Notes on Contributors
Rachel Dickson
is Senior Research Manager, Ben Uri Research Unit for the Study of the Contribution of Jewish and Immigrant artists to the Visual Arts in Britain since 1900. A Committee member of the Research Centre for German and Austrian Exile Studies, her focus is on Jewish émigré artists arriving in Britain from the late 1800s and 1933–45.
Burcu Dogramaci
is Professor of 20th Century and Contemporary Art in the Department of Art History at the University of Munich. Her research focuses on exile and migration, photography, architecture, sculpture, and fashion. In 2016 she received an ERC Consolidator Grant for her project “Relocating Modernism: Global Metropolises, Modern Art and Exile”.
Deirdre Fernand
spent more than 20 years at The Sunday Times as a feature writer and commissioning editor before joining Newsweek Europe as associate editor. She studied at the University of Exeter (BA English) and the Courtauld Institute (MA History of Art), specialising in Germany.
Fran Lloyd
is Professor of Art History and Co-Director of Kingston University’s Visual and Material Culture Research Centre. She has published widely on German-speaking émigré artists and their artistic networks in Britain, including Kurt Schwitters, Ernst Eisenmayer and Kurt Weiler, and the Latvian-born, Estonian sculptor Dora Gordine.
David Low
is a photographic historian focusing on migration and exile.

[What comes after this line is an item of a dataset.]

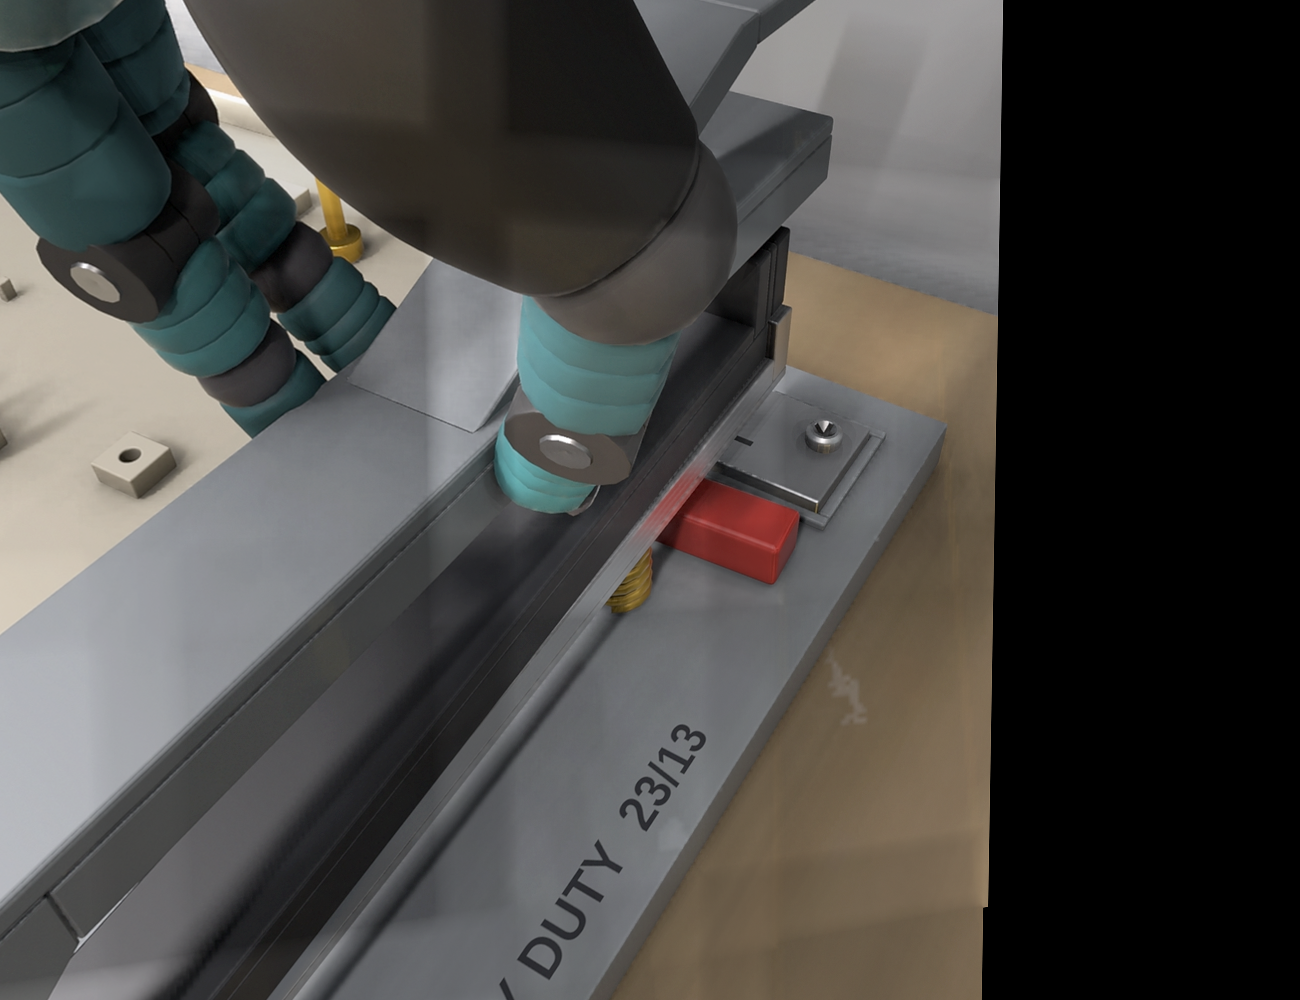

His research at the Courtauld Institute of Art, London, examined photographers in exile in 1930s Britain (at MA level) and photography in Armenian lives (PhD). He is currently Visiting Scholar at the AGBU Nubar Library, Paris, working on his book, Picturing the Ottoman Armenian World.
Sarah MacDougall
is Head of Ben Uri Research Unit for the Study of the Contribution of Jewish and Immigrant artists to the Visual Arts in Britain since 1900. She is a Committee member of the Research Centre for German and Austrian Exile Studies.
John March
is an independent researcher based in Yorkshire. His present research focus is on individual women exile photographers.
Anna Nyburg
is an Honorary Lecturer at Imperial College London. Her PhD subject was refugee art publishers in Britain and she has published two books on this topic as well as on refugee designers. A Committee member of the Research Centre for German and Austrian Exile Studies, she co-produced a film about refugee designers in 2017.
Pauline Paucker
studied at the Birmingham School of Art with a special interest in the history of book design and illustration. She has written and lectured on German-Jewish graphic artists and on women artists in exile. Her current interest is in typography and the letter and in type and propaganda.
Ines Schlenker
is an independent art historian with a special interest in National Socialist, degenerate and émigré art. Her most recent work is Milein Cosman: Capturing Time (to be published in 2019).
Wilfried Weinke
is a historian who has published in the field of the German-Jewish history of Hamburg, on photographic history and on exile literature, most recently Ich werde vielleicht später einmal Einfluß zu gewinnen suchen … : der Schriftsteller und Journalist Heinz Liepman (1905–1966) – Eine biographische Rekonstruktion (2017) and „Wo man Bücher verbrennt...“ Verbrannte Bücher, verbannte und ermordete Autoren Hamburgs (2017).
Julia Winckler
is a photographer, art education consultant and Senior Lecturer at the University of Brighton (UK). Her interdisciplinary research focuses on archival traces, memory and migration narratives. She has exhibited widely, including at the Austrian Cultural Forum and the Brunei Gallery in London. Recent publications include an introduction to Wolf Suschitzky’s third monograph, Seven Decades of Photography (2014).